A San Francisco city official reportedly was forced to resign after offering a now-canceled "Doom Loop Walking Tour" that showed off the city's seedier side.
According to the San Francisco Chronicle, Alex Ludlum, 35, a real estate professional who serves as vice president of San Francisco's Commission on Community Investment and Infrastructure, was linked to the doomed event through refund notices listing a person with his email address as the organizer.
Aaron Peskin, head of the city's board of supervisors, told the Chronicle that Ludlum texted him about the tour, and later said it was meant to be a satire.
Mayor London Breed picked Ludlum for the infrastructure commission last year, the Chronicle reported, but a spokesman for the mayor called the doom-loop tour decision a "mistake and a deep error in judgment."
According to the National Review, the tour was offered on Eventbrite for $30 and was set for Aug. 26, promising participants an up-close look at open-air drug markets, abandoned tech offices, and deserted storefronts.
"You've read the headlines, you've seen the Tweets, now get close and personal to the Doom and Squalor of downtown San Francisco," a description of the event read, NR reported.
The tour guide, described as an "expert" and a "SF native, political junkie, & opinionated loudmouth," was going to help people understand "the policy choices that made America's wealthiest city the nation's innovative leader of housing crisis, addiction crisis, mental-health crisis, & unrepentant crime crisis," the invitation promised.
The guide was also described as an "urban policy professional, card-carrying City Commissioner overseeing a municipal department with an annual budget of over $500m, and co-founder of San Francisco's largest neighborhood association."
The organizer, listed only as "SF Anonymous Insider," told customers he was canceling the event because media attention made it impossible to remain anonymous.
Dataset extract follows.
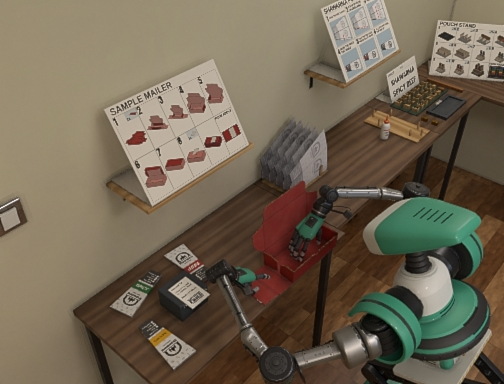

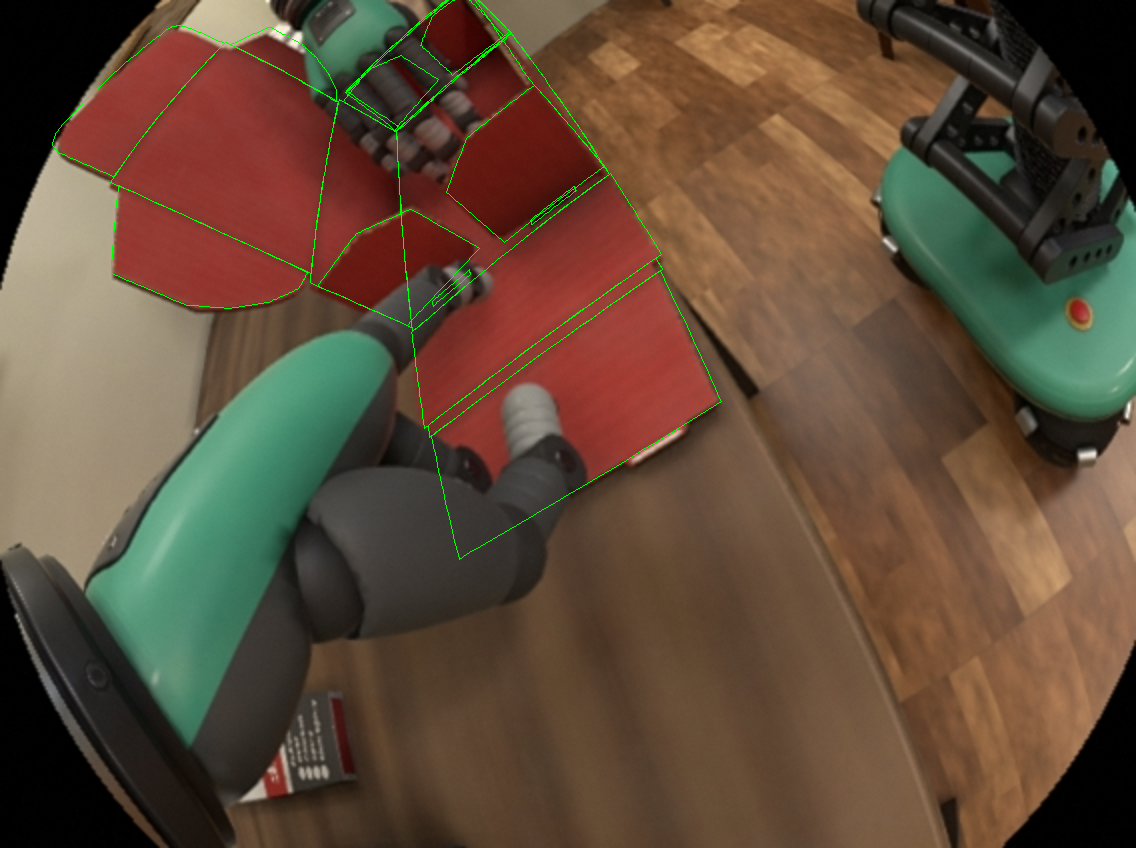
But Ludlum was outed over the weekend as the guy behind the tour, NR reported.
The investment and infrastructure commission's website describes Ludlum as a "real estate professional with a focus on in-fill residential development in the San Francisco Bay Area," a "co-founder of the SoMa West Community Benefit District," and a San Francisco native.
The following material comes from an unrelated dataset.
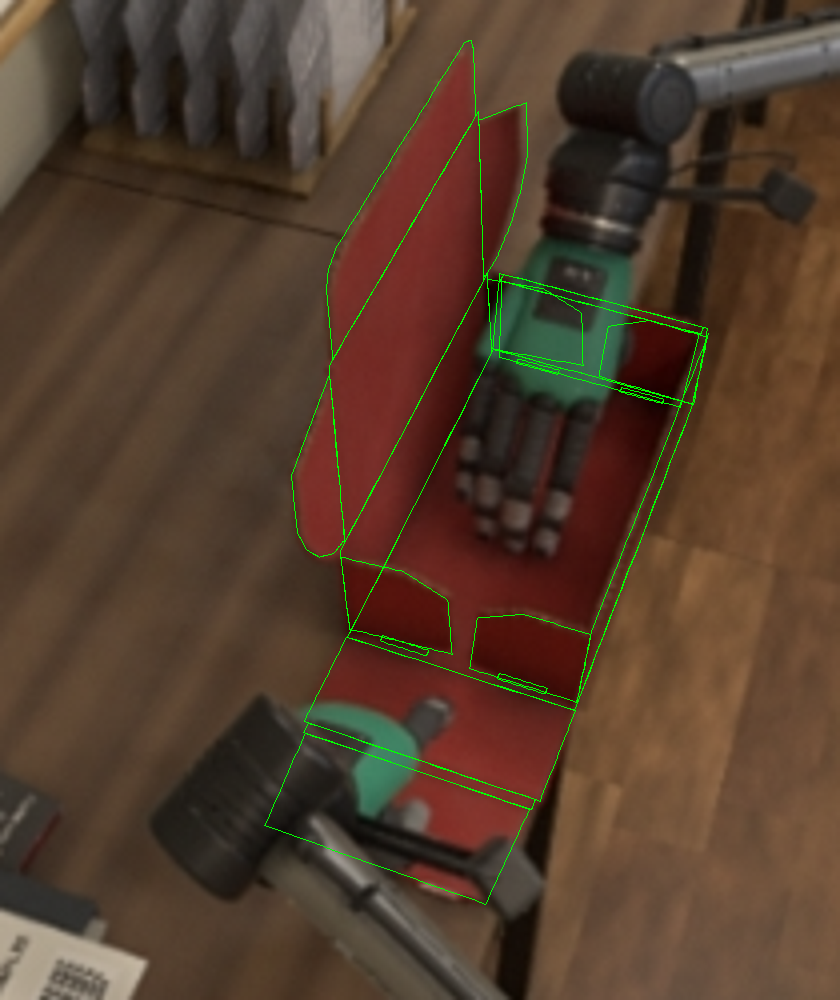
Though the tour was canceled, an "anti-doom loop" protest tour went on as planned, the New York Post reported, with community activist Del Seymour leading about 70 people on a two-mile walk through some neighborhoods.
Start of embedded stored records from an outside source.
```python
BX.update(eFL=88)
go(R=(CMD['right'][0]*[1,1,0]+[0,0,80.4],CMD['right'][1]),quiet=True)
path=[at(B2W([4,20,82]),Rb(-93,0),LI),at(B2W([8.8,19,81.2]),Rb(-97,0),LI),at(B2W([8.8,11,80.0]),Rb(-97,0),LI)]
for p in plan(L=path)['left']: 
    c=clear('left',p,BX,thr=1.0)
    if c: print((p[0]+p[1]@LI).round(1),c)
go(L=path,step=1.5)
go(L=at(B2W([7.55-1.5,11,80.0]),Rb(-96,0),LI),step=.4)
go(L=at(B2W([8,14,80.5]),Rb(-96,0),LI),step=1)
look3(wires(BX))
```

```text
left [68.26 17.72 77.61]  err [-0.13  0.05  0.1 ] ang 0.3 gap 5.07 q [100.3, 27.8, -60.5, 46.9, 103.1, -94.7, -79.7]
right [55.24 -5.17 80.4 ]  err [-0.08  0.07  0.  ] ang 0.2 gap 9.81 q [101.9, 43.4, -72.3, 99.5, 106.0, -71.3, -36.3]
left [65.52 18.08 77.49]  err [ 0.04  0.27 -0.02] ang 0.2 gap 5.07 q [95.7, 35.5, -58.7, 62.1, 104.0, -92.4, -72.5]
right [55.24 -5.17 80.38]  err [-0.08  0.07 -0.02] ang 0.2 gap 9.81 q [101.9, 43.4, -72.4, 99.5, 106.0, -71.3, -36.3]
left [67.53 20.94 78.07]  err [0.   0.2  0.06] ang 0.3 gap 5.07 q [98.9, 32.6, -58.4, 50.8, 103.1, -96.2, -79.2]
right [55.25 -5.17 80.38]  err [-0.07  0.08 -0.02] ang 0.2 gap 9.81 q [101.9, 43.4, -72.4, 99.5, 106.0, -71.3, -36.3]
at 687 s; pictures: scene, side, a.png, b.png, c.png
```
Though the counter-tour was meant to show the city's nice side, there was no hiding shuttered stores, homeless tent encampments — with one man yelling at the onlookers — and people dealing drugs and smoking fentanyl openly, the Post reported.
"The stench of urine mixed with human and animal feces was at times overwhelming as Seymour quickly walked the group past the notorious corner of Hyde and Turk streets, where drug deals run rampant, especially once the sun goes down," an unnamed resident told the Post.